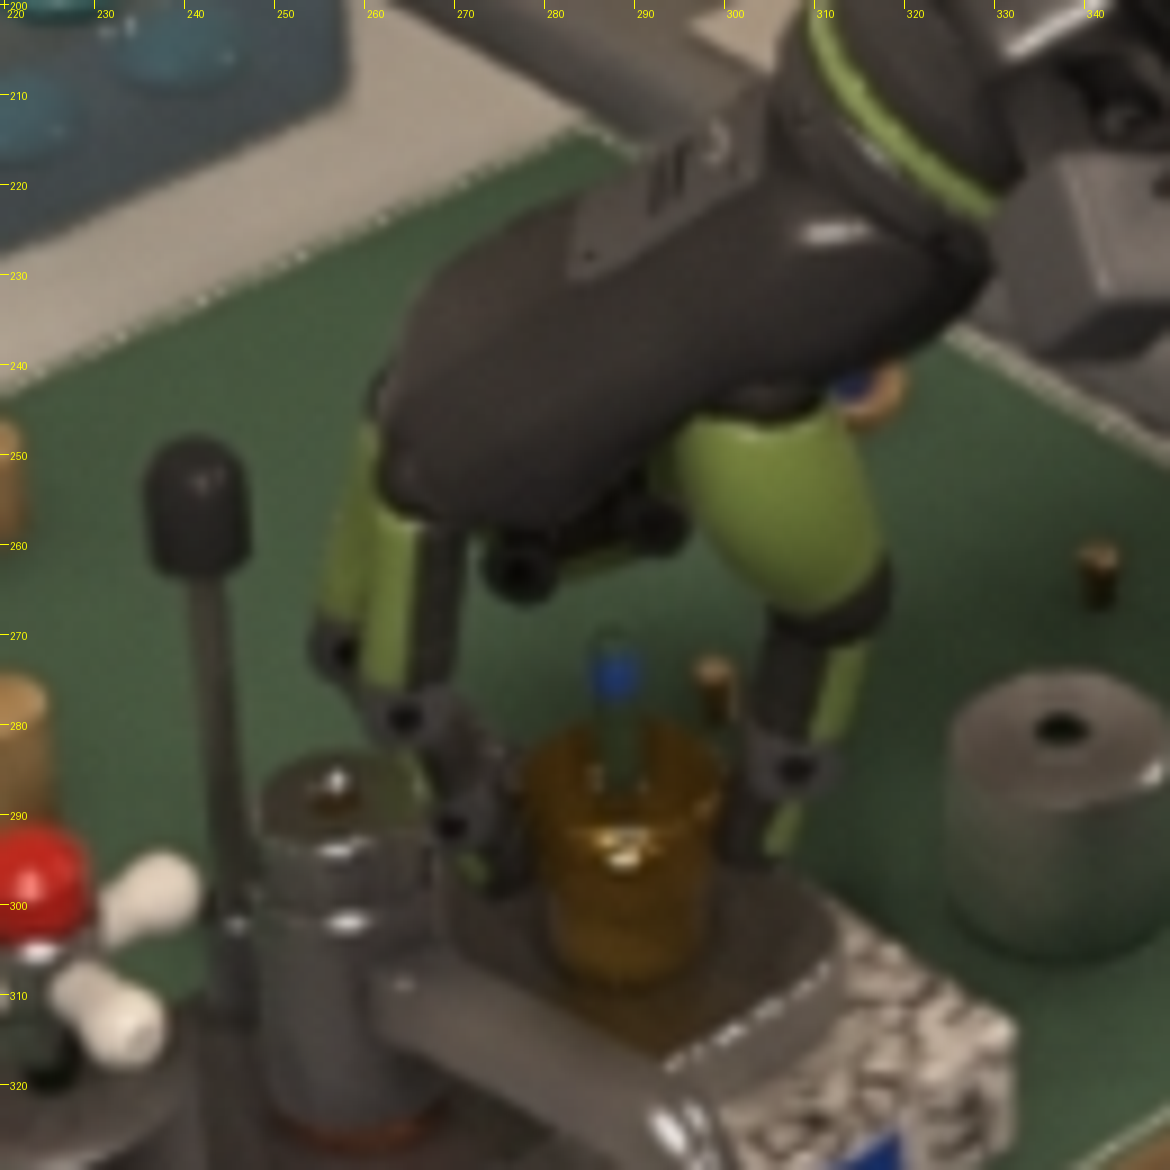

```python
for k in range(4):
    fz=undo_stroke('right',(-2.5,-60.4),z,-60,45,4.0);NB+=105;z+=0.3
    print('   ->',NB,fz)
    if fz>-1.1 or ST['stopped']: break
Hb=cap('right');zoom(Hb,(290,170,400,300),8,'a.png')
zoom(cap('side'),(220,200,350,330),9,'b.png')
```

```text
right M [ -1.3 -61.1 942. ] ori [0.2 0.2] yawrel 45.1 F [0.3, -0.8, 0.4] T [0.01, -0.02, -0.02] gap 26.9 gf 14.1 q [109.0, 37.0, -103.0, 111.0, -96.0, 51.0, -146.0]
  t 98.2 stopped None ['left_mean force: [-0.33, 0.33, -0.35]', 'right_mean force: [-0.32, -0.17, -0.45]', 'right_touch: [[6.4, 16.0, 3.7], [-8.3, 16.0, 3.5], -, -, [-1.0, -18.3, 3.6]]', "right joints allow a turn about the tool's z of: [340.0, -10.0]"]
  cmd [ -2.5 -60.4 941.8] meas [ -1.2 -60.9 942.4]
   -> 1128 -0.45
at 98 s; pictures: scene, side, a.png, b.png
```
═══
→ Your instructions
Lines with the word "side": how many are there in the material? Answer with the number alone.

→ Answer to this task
2